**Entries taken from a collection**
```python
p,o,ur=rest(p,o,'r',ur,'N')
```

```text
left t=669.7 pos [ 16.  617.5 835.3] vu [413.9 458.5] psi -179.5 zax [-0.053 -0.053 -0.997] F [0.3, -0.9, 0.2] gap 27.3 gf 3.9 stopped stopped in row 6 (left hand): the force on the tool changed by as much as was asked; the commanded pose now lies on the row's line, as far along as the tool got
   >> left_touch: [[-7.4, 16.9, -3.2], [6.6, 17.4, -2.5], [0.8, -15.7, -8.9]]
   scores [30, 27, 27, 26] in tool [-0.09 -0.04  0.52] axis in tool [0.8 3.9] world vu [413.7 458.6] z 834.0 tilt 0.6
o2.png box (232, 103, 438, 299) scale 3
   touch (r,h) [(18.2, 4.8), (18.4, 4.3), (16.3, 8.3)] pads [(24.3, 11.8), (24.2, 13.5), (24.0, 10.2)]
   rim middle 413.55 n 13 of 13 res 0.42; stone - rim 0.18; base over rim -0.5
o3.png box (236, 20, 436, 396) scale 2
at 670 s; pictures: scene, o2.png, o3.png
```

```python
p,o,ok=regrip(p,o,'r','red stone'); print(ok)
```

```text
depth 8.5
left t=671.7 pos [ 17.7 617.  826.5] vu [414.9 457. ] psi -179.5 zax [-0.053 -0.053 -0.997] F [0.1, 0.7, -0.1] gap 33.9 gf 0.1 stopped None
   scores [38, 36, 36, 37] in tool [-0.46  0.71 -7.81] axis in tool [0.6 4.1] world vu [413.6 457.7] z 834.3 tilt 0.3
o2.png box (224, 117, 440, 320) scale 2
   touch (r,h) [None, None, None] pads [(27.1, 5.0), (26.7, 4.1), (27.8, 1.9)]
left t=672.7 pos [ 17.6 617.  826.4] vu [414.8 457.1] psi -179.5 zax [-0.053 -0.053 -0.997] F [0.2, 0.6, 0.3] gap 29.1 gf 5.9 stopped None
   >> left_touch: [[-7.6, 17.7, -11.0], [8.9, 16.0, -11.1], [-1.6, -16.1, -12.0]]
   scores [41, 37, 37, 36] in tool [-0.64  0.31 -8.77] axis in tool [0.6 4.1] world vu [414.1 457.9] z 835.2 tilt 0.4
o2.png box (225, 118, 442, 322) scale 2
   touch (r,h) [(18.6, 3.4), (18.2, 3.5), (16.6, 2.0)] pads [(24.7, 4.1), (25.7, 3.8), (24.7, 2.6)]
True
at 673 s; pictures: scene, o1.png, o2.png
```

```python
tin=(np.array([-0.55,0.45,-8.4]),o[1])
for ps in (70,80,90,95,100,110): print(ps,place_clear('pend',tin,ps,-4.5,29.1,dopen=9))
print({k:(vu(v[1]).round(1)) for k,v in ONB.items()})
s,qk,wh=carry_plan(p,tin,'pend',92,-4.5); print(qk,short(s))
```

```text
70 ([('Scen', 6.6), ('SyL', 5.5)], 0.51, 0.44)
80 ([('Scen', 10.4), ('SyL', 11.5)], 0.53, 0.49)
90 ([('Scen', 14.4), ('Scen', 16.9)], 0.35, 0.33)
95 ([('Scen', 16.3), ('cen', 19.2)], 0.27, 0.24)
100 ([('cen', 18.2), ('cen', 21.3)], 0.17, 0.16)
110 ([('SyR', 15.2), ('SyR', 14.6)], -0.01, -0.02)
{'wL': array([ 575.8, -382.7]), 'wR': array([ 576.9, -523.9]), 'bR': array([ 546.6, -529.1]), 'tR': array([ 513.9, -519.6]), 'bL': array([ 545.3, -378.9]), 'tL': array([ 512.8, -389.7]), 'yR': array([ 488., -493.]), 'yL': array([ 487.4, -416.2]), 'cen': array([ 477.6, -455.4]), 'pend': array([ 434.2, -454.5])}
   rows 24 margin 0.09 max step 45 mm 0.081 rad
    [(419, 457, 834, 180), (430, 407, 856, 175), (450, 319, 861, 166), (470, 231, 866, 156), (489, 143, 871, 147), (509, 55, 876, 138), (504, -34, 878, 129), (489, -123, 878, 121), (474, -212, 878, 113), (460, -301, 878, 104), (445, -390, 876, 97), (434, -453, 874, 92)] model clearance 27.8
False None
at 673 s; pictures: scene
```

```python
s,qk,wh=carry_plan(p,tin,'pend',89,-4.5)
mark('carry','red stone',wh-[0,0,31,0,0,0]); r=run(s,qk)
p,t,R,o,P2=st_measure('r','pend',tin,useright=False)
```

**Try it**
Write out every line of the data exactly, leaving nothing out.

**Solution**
```python
p,o,ur=rest(p,o,'r',ur,'N')
```

```text
left t=669.7 pos [ 16.  617.5 835.3] vu [413.9 458.5] psi -179.5 zax [-0.053 -0.053 -0.997] F [0.3, -0.9, 0.2] gap 27.3 gf 3.9 stopped stopped in row 6 (left hand): the force on the tool changed by as much as was asked; the commanded pose now lies on the row's line, as far along as the tool got
   >> left_touch: [[-7.4, 16.9, -3.2], [6.6, 17.4, -2.5], [0.8, -15.7, -8.9]]
   scores [30, 27, 27, 26] in tool [-0.09 -0.04  0.52] axis in tool [0.8 3.9] world vu [413.7 458.6] z 834.0 tilt 0.6
o2.png box (232, 103, 438, 299) scale 3
   touch (r,h) [(18.2, 4.8), (18.4, 4.3), (16.3, 8.3)] pads [(24.3, 11.8), (24.2, 13.5), (24.0, 10.2)]
   rim middle 413.55 n 13 of 13 res 0.42; stone - rim 0.18; base over rim -0.5
o3.png box (236, 20, 436, 396) scale 2
at 670 s; pictures: scene, o2.png, o3.png
```

```python
p,o,ok=regrip(p,o,'r','red stone'); print(ok)
```

```text
depth 8.5
left t=671.7 pos [ 17.7 617.  826.5] vu [414.9 457. ] psi -179.5 zax [-0.053 -0.053 -0.997] F [0.1, 0.7, -0.1] gap 33.9 gf 0.1 stopped None
   scores [38, 36, 36, 37] in tool [-0.46  0.71 -7.81] axis in tool [0.6 4.1] world vu [413.6 457.7] z 834.3 tilt 0.3
o2.png box (224, 117, 440, 320) scale 2
   touch (r,h) [None, None, None] pads [(27.1, 5.0), (26.7, 4.1), (27.8, 1.9)]
left t=672.7 pos [ 17.6 617.  826.4] vu [414.8 457.1] psi -179.5 zax [-0.053 -0.053 -0.997] F [0.2, 0.6, 0.3] gap 29.1 gf 5.9 stopped None
   >> left_touch: [[-7.6, 17.7, -11.0], [8.9, 16.0, -11.1], [-1.6, -16.1, -12.0]]
   scores [41, 37, 37, 36] in tool [-0.64  0.31 -8.77] axis in tool [0.6 4.1] world vu [414.1 457.9] z 835.2 tilt 0.4
o2.png box (225, 118, 442, 322) scale 2
   touch (r,h) [(18.6, 3.4), (18.2, 3.5), (16.6, 2.0)] pads [(24.7, 4.1), (25.7, 3.8), (24.7, 2.6)]
True
at 673 s; pictures: scene, o1.png, o2.png
```

```python
tin=(np.array([-0.55,0.45,-8.4]),o[1])
for ps in (70,80,90,95,100,110): print(ps,place_clear('pend',tin,ps,-4.5,29.1,dopen=9))
print({k:(vu(v[1]).round(1)) for k,v in ONB.items()})
s,qk,wh=carry_plan(p,tin,'pend',92,-4.5); print(qk,short(s))
```

```text
70 ([('Scen', 6.6), ('SyL', 5.5)], 0.51, 0.44)
80 ([('Scen', 10.4), ('SyL', 11.5)], 0.53, 0.49)
90 ([('Scen', 14.4), ('Scen', 16.9)], 0.35, 0.33)
95 ([('Scen', 16.3), ('cen', 19.2)], 0.27, 0.24)
100 ([('cen', 18.2), ('cen', 21.3)], 0.17, 0.16)
110 ([('SyR', 15.2), ('SyR', 14.6)], -0.01, -0.02)
{'wL': array([ 575.8, -382.7]), 'wR': array([ 576.9, -523.9]), 'bR': array([ 546.6, -529.1]), 'tR': array([ 513.9, -519.6]), 'bL': array([ 545.3, -378.9]), 'tL': array([ 512.8, -389.7]), 'yR': array([ 488., -493.]), 'yL': array([ 487.4, -416.2]), 'cen': array([ 477.6, -455.4]), 'pend': array([ 434.2, -454.5])}
   rows 24 margin 0.09 max step 45 mm 0.081 rad
    [(419, 457, 834, 180), (430, 407, 856, 175), (450, 319, 861, 166), (470, 231, 866, 156), (489, 143, 871, 147), (509, 55, 876, 138), (504, -34, 878, 129), (489, -123, 878, 121), (474, -212, 878, 113), (460, -301, 878, 104), (445, -390, 876, 97), (434, -453, 874, 92)] model clearance 27.8
False None
at 673 s; pictures: scene
```

```python
s,qk,wh=carry_plan(p,tin,'pend',89,-4.5)
mark('carry','red stone',wh-[0,0,31,0,0,0]); r=run(s,qk)
p,t,R,o,P2=st_measure('r','pend',tin,useright=False)
```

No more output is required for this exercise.